Net income per common share attributable to ON Semiconductor Corporation:
 
 
 
 
 
   Basic
$
0.23

$
0.32

 
$
0.48

$
0.56

   Diluted
$
0.23

$
0.30

 
$
0.47

$
0.54



Pending Acquisition of Manufacturing Facility and Related Assets

On April 22, 2019, through SCI LLC, the Company entered into an Asset Purchase Agreement (the "Asset Purchase Agreement") with GLOBALFOUNDRIES U.S. Inc. (“GFUS”) and GLOBALFOUNDRIES Inc., pursuant to which the Company will acquire GFUS’s East Fishkill, New York site and fabrication facilities, including a post-fabrication facility, support buildings and related assets (the “Transferred Assets”), and assume certain liabilities, including those relating to Company's ownership and operation of the Transferred Assets (collectively, the “Asset Purchase”). The closing of the Asset Purchase is expected to occur on or around December 31, 2022, subject to the satisfaction or waiver of the conditions to closing as specified in the Asset Purchase Agreement.

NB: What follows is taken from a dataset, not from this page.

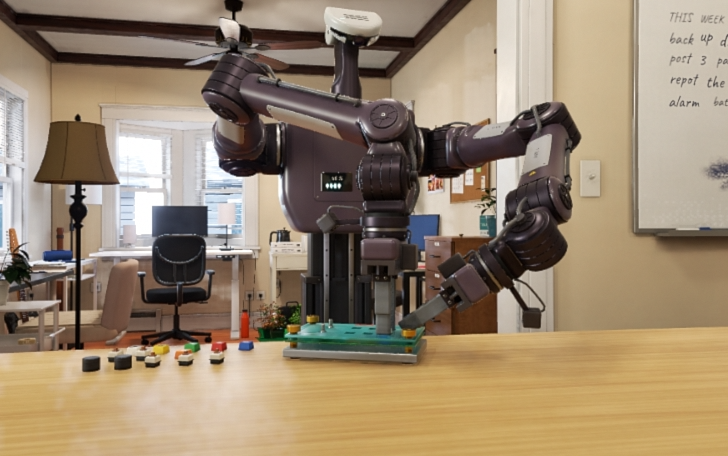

The aggregate purchase price for the Asset Purchase is $400.0 million in cash, subject to adjustment as described in the Asset Purchase Agreement, of which a non-refundable deposit of $70.0 million, subject to downward adjustment, was paid by SCI LLC to GFUS in cash on April 22, 2019. The remaining $330.0 million will be paid on or around the closing date of the Asset Purchase.

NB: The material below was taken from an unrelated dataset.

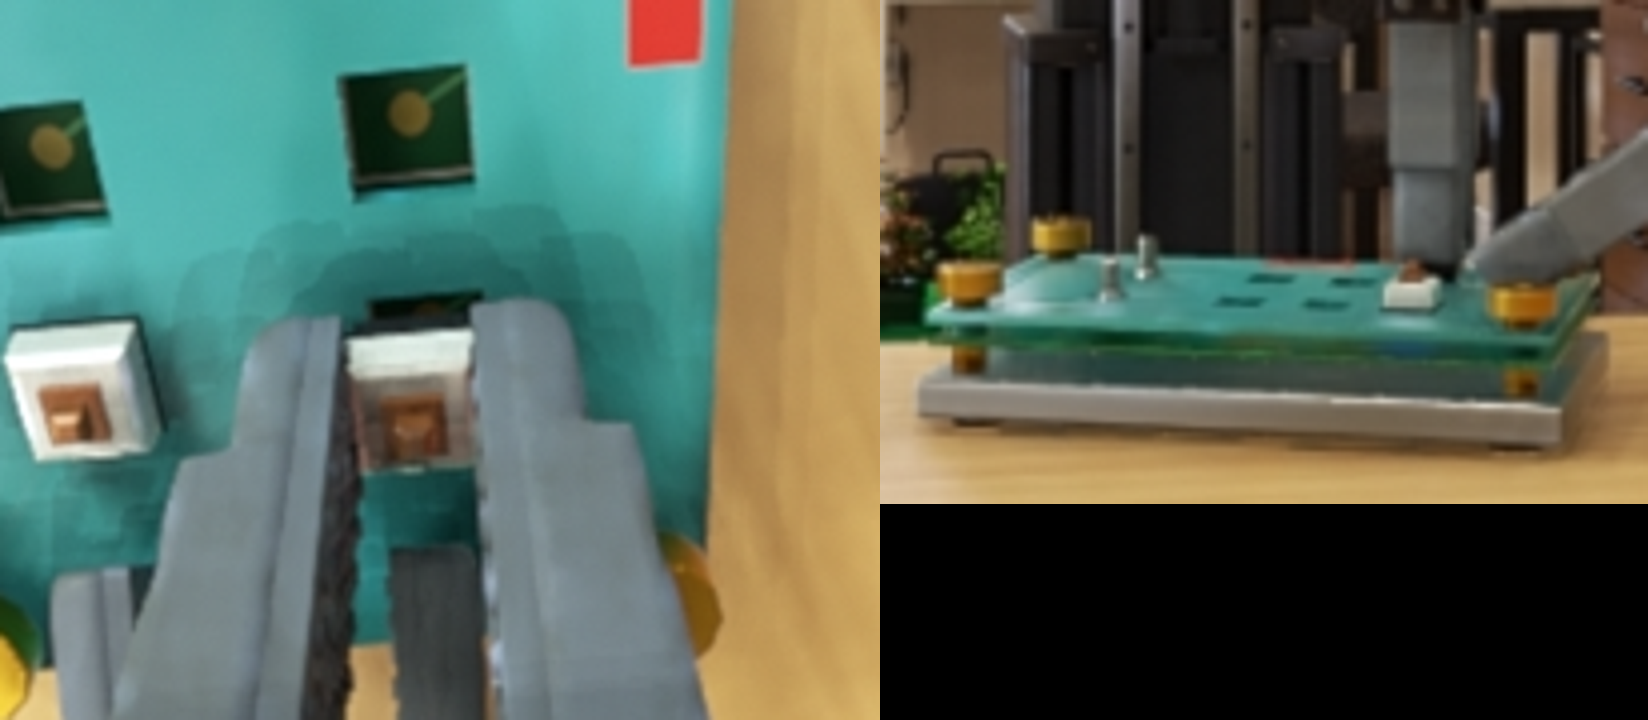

In connection with the Asset Purchase Agreement, the parties entered into certain ancillary agreements (the "Ancillary Agreements") pursuant to which SCI LLC will be provided with technology transfer and development services as well as foundry services prior to the closing date, and GFUS will be provided foundry services for a limited period of time following the closing date. Pursuant to the Ancillary Agreements, on April 22, 2019, SCI LLC paid GFUS a license fee in the amount of $30.0 million in cash, subject to upward adjustment, for certain technology. This amount has been recorded as an intangible asset in our Consolidated Balance Sheet as of June 28, 2019 and will be amortized when the revenue from the sale of products under the Ancillary Agreement commences.

The Company incurred approximately $4.0 million of expenses in connection with these transactions and expects to incur an additional $5.0 million in legal fees, advisory fees and other third party costs on or around the closing date.